The Hasuhanov case was heard behind closed doors and at great speed, from January 14 to February 25, 2003, in the Supreme Court of the Republic of North Ossetia—Alaniya, Judge Valerii Dzhioyev presiding. The court found nothing untoward—not in the fact that the accused had had no access to a lawyer for six months, or that the lawyer invited to act on his behalf had been chosen by those who had been beating his client, or that there was no information on the whereabouts of the accused between April 20 and 27. The court noted that he had been tortured but had no comment to make on the subject. Here is a quote from the verdict:
Hasuhanov made no admission of guilt during the investigation but under physical and psychological pressure from officers of the FSB was forced to sign previously prepared records of the interrogations.
“You have said that violent means were used against you,” the judge told Hasuhanov. “Can you give the names of those who used violent means against you?”
“I cannot give their names because I do not know them.”
The court passed over this detail, since the torturers had failed to identify themselves to their victim. It even refused to commission a medical report, despite the fact that the accused had a dent in his skull. The court confined itself to asking Tebloev, the director of the timber factory, whether Hasuhanov had stayed in his hospital section. He replied, “Yes. He was there from May 3 until September 2002 with a broken rib cage.” The court took this information in stride. To quote again from the verdict:
At the court hearing the accused, Hasuhanov, did not admit to being guilty of the crimes committed. He stated that he considered it his duty to carry out certain requests and missions for the legally elected President Maskhadov. He denied making preparations for the committing of terrorist acts or providing financial resources for field commanders. He acknowledged only that he authenticated certain orders and instructions of Maskhadov, annotating them “True copy” in his own hand.
Was that it?
Yes, that was it. The sentence was twelve years in a strict-regime labor camp without eligibility for amnesty. The prisoner’s final comment was, “I wish to state that I have no intention of repudiating my beliefs. I consider what is going on in Chechnya to be a flagrant violation of people’s rights. Nobody makes any attempt to catch the real criminals. While the present situation continues, there will be many more people like me in the dock.”

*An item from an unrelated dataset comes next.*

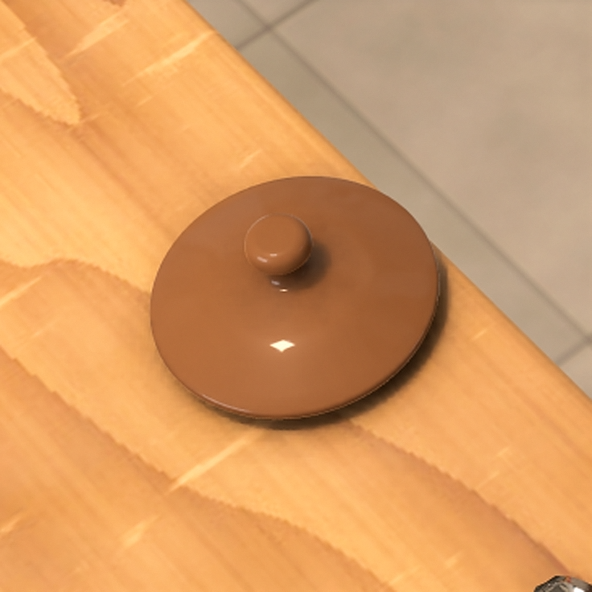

THE SHROUD OF darkness from which we spent several decades during the Soviet era trying to free ourselves is enveloping us again. More and more stories are heard of the FSB using torture to fabricate cases to suit its ideological needs, implicating the courts and the prosecutor’s office as its accomplices. This practice is now the rule rather than the exception. We can no longer pretend that the occurrences are random.
The implication is that our constitution is on its deathbed, in spite of the guarantees intended to safeguard it, and the FSB is in charge of the funeral arrangements.
When I learned that Hasuhanov had been brought to the notorious Krasnaya Presnya transit prison in Moscow, a kind of distribution center from which those already sentenced are sent off in convoys to other parts of the country, I rang the Moscow office of the International Red Cross. Those who work there are among the few people allowed to visit particular prisoners. I called because I knew that after the torture Hasuhanov had endured, he was in poor health indeed. I asked the agency to visit him in Krasnaya Presnya, to provide him with medicine, to ask the prison authorities to ensure that he received treatment, and to get their consent for regular visits.
A week passed, during which the Moscow office of the IRC considered my appeal. Then the charity rejected the request, mumbling something about the situation being “very complicated.”[5]
THE PRECEDENT OF COLONEL BUDANOV
On July 25, 2003, in a North Caucasus district military court in Rostov-on-Don, sentence was finally passed on Yury Budanov, a combatant in the first and second Chechen wars and recipient of two Orders of Valor. He was sentenced to ten years in a strict-regime labor camp for crimes committed in Chechnya in the course of the second war. He had abducted a Chechen girl, Elza Kungaeva, and murdered her in an exceptionally brutal manner. The court further resolved to strip Budanov of his rank and state awards.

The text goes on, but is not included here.